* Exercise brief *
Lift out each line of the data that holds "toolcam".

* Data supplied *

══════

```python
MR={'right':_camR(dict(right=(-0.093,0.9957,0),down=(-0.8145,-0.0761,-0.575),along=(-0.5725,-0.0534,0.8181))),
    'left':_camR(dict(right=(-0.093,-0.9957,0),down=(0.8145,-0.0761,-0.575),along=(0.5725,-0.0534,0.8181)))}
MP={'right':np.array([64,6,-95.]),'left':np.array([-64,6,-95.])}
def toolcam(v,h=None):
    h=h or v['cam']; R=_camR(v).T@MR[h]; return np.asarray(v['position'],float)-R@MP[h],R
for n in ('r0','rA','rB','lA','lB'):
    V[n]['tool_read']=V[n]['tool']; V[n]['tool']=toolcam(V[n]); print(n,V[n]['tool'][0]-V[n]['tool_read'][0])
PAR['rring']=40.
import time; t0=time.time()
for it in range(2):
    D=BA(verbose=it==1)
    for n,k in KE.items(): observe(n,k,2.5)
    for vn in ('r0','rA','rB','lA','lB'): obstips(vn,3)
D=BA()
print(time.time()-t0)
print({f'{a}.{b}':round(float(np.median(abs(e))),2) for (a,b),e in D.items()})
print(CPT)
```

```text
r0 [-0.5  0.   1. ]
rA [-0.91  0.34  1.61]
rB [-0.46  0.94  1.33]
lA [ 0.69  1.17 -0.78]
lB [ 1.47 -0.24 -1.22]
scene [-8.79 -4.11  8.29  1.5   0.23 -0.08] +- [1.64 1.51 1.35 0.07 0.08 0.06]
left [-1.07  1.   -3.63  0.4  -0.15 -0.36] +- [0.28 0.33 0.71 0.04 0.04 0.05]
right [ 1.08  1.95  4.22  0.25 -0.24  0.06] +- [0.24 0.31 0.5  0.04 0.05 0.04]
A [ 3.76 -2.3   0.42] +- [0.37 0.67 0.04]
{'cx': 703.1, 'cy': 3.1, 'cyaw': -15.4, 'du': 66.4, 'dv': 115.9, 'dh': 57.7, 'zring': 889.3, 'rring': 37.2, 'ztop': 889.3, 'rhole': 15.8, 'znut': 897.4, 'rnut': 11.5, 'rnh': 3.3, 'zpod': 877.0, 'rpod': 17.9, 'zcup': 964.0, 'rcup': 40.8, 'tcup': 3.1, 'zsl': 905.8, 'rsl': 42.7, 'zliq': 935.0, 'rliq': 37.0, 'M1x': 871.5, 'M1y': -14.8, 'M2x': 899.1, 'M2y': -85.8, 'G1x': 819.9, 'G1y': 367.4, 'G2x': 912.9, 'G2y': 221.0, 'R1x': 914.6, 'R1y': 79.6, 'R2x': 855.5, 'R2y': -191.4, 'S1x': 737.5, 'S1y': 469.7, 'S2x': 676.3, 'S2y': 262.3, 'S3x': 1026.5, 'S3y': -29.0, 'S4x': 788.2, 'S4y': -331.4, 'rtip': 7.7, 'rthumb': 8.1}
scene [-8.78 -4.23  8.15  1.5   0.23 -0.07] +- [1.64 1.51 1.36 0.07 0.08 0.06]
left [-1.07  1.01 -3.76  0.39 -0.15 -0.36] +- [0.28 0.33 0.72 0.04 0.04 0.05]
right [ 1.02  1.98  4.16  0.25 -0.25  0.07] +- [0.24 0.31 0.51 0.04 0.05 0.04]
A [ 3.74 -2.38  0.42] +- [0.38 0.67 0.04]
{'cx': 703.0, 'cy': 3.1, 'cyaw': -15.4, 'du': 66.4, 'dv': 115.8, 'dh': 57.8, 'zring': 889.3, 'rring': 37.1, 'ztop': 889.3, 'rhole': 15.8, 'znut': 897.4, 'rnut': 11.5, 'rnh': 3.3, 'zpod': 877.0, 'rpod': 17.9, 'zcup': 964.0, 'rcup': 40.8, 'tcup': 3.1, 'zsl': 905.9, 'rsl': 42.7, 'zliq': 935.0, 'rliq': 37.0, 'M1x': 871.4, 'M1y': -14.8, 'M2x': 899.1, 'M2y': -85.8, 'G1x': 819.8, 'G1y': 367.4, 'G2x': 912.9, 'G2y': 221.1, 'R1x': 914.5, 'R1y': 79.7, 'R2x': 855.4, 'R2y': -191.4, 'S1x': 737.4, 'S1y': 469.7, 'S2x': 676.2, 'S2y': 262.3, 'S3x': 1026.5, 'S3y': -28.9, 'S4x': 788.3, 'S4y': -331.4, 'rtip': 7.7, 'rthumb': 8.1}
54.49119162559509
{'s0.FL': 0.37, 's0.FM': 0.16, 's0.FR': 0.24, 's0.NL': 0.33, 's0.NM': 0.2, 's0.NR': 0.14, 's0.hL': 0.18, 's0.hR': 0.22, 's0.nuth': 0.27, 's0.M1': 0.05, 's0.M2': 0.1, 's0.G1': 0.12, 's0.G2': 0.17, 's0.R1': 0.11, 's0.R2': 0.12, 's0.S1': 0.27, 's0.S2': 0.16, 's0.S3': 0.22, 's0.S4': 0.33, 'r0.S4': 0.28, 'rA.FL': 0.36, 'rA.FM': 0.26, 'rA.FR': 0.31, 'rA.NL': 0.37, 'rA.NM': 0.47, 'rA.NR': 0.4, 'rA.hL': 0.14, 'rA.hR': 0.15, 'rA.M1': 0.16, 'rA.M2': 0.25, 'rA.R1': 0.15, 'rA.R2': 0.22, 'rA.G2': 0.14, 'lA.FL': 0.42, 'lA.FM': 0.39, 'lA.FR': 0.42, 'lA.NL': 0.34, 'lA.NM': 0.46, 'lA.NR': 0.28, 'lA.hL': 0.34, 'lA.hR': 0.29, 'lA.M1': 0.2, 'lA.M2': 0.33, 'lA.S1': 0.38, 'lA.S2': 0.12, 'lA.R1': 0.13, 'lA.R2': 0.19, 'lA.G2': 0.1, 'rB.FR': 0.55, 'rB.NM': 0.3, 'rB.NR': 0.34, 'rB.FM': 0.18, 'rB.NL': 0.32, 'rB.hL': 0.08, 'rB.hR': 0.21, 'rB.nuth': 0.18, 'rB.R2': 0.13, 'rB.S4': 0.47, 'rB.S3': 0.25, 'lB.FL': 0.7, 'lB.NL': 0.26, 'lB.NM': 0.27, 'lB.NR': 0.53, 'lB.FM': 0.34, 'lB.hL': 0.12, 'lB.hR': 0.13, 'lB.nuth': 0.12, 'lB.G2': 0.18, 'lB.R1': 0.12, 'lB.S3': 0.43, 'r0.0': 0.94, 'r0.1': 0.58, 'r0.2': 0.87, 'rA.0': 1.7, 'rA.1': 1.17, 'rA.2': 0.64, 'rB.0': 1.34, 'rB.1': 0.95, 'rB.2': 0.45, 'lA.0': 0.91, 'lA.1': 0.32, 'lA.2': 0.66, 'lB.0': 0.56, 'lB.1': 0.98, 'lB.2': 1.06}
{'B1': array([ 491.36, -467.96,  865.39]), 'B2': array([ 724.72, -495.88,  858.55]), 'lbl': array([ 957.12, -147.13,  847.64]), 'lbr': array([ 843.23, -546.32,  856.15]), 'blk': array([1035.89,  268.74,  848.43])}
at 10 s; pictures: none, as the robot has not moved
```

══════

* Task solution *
def toolcam(v,h=None):
    V[n]['tool_read']=V[n]['tool']; V[n]['tool']=toolcam(V[n]); print(n,V[n]['tool'][0]-V[n]['tool_read'][0])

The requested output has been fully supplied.